Caldeirão da Bolsa

Economia portuguesa com o pior desempenho da UE

Espaço dedicado a todo o tipo de troca de impressões sobre os mercados financeiros e ao que possa condicionar o desempenho dos mesmos.

por mcarvalho » 16/11/2007 1:43

Juros e subsídios aceleram crescimento da despesa pública


15/11/2007

n bpi
O défice do subsector Estado baixou em 939,4 milhões de euros nos primeiros dez meses deste ano, para 4,911 mil milhões de euros, com o crescimento das receitas a mitigar o efeito da aceleração do aumento das despesas.

De acordo com os dados hoje divulgados pela Direcção Geral do Orçamento (DGO), a despesa do subsector Estado situou-se em 36,03 mil milhões de euros entre Janeiro e Outubro, um valor que corresponde a um crescimento homólogo de 4,1% face ao mesmo período de 2006.

Este valor representa uma forte aceleração face ao verificado nos primeiros nove meses do ano (período durante o qual a despesa cresceu 2,6%), o que a DGO explica com o comportamento das despesas com juros da dívida pública, com subsídios e com capital.

Com juros e outros encargos o Estado gastou 4,47 mil milhões de euros nos primeiros 10 meses do ano, um crescimento de 6,5% que se explica com o aumento dos juros nos últimos meses, em resultado da crise no mercado do crédito. Até Setembro as despesas com juros estavam a crescer a um ritmo homólogo bem inferior, de 3%. Ainda assim, a DGO assinala que nas previsões para a totalidade de 2007 está inscrito um crescimento de 8,6%.

A contribuir também para o aumento da despesa esteve o "crescimento muito significativo dos subsídios, explicado pelo facto da Resolução de Conselho de Ministros que procedeu à distribuição das indemnizações compensatórias pela prestação de serviço público para o ano de 2007 ter sido publicada dois meses mais cedo do que o verificado em 2006".

Contudo, as receitas do Estado continuam a crescer a um ritmo bem superior à da despesa, possibilitando a descida do défice orçamental, que o Governo estima ficar já nos 3% este ano.

A receita registou uma taxa de variação homóloga acumulada de 8,2% para 31,11 mil milhões de euros, com as receitas fiscais a crescerem ao mesmo ritmo.
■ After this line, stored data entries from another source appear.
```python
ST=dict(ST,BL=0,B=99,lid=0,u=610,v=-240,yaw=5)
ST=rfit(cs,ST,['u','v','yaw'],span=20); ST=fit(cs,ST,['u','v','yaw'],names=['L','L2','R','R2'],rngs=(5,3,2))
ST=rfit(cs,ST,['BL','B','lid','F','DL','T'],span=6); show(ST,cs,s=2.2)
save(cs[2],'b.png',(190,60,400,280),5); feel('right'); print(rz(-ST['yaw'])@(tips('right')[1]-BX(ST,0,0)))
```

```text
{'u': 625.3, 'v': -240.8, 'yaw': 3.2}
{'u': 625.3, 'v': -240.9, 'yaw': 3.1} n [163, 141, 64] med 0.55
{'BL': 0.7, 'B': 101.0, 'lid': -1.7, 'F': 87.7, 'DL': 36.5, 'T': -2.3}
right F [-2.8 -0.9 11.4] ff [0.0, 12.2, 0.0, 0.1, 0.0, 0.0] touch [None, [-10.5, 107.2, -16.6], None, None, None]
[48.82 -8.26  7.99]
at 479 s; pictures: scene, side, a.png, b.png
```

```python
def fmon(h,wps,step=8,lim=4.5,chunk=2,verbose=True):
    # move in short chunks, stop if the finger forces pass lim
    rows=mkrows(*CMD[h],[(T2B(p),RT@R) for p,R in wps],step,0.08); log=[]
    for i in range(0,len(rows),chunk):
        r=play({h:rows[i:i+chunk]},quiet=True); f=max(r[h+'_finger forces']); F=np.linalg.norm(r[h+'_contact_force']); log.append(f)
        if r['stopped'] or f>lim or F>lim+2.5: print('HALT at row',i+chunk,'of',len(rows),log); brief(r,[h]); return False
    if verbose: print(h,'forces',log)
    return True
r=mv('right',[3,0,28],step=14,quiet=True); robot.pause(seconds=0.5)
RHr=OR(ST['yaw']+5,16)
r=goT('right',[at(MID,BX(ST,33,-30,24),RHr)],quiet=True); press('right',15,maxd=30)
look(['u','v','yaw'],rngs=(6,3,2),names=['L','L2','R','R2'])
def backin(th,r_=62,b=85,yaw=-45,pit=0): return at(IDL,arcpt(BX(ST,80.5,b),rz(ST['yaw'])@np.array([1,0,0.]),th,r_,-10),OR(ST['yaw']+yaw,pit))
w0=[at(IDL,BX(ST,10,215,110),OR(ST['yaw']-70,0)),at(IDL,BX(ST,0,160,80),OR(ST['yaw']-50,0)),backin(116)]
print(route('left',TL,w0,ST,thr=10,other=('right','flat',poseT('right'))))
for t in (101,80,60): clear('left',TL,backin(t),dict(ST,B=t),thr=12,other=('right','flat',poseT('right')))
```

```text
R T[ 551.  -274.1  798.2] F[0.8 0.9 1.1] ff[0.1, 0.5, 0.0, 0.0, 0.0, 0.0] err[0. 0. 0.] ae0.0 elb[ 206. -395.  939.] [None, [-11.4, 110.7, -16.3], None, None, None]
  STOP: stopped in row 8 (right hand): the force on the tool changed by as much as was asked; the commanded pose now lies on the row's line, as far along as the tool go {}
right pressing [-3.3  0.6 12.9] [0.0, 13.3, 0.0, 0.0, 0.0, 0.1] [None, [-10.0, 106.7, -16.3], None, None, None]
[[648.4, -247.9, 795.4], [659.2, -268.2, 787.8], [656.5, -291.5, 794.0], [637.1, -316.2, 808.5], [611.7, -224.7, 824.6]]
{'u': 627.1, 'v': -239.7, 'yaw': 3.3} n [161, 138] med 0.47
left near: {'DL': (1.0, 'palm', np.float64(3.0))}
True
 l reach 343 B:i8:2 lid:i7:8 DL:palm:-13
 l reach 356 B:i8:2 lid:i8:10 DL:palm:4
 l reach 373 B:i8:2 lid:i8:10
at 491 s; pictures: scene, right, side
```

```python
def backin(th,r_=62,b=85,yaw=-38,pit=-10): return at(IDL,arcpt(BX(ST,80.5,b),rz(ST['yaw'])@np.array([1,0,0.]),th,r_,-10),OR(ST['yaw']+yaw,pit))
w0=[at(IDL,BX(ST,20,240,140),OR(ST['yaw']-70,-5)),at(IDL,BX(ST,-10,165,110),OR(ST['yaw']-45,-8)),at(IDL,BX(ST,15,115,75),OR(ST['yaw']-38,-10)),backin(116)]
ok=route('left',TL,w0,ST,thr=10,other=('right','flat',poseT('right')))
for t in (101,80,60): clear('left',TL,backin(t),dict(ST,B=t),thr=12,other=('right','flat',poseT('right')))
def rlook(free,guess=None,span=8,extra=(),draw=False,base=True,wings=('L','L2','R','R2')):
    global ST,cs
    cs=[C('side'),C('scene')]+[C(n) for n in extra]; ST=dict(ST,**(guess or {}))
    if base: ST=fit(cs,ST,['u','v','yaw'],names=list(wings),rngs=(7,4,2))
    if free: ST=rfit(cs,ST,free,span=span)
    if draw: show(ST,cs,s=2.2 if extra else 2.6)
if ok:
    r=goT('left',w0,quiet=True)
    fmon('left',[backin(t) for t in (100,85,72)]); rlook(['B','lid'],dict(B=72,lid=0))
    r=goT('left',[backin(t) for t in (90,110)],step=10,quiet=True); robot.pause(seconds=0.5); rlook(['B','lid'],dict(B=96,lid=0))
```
A DGO assinala que para este resultado contribuiu o crescimento da receita dos impostos directos em 14,3% e a dos impostos indirectos em 4,5%.

Com o IVA o Estado arrecadou mais 5,8%, enquanto os crescimentos no IRC e no IRS totalizaram 26,1% e 8,1%, respectivamente.

A DGO destaca ainda que a receita do mês de Outubro do imposto sobre o tabaco evidencia uma inversão da tendência de recuperação observada no mês de Setembro, pelo que a taxa de variação homóloga acumulada desceu para os 4% negativos.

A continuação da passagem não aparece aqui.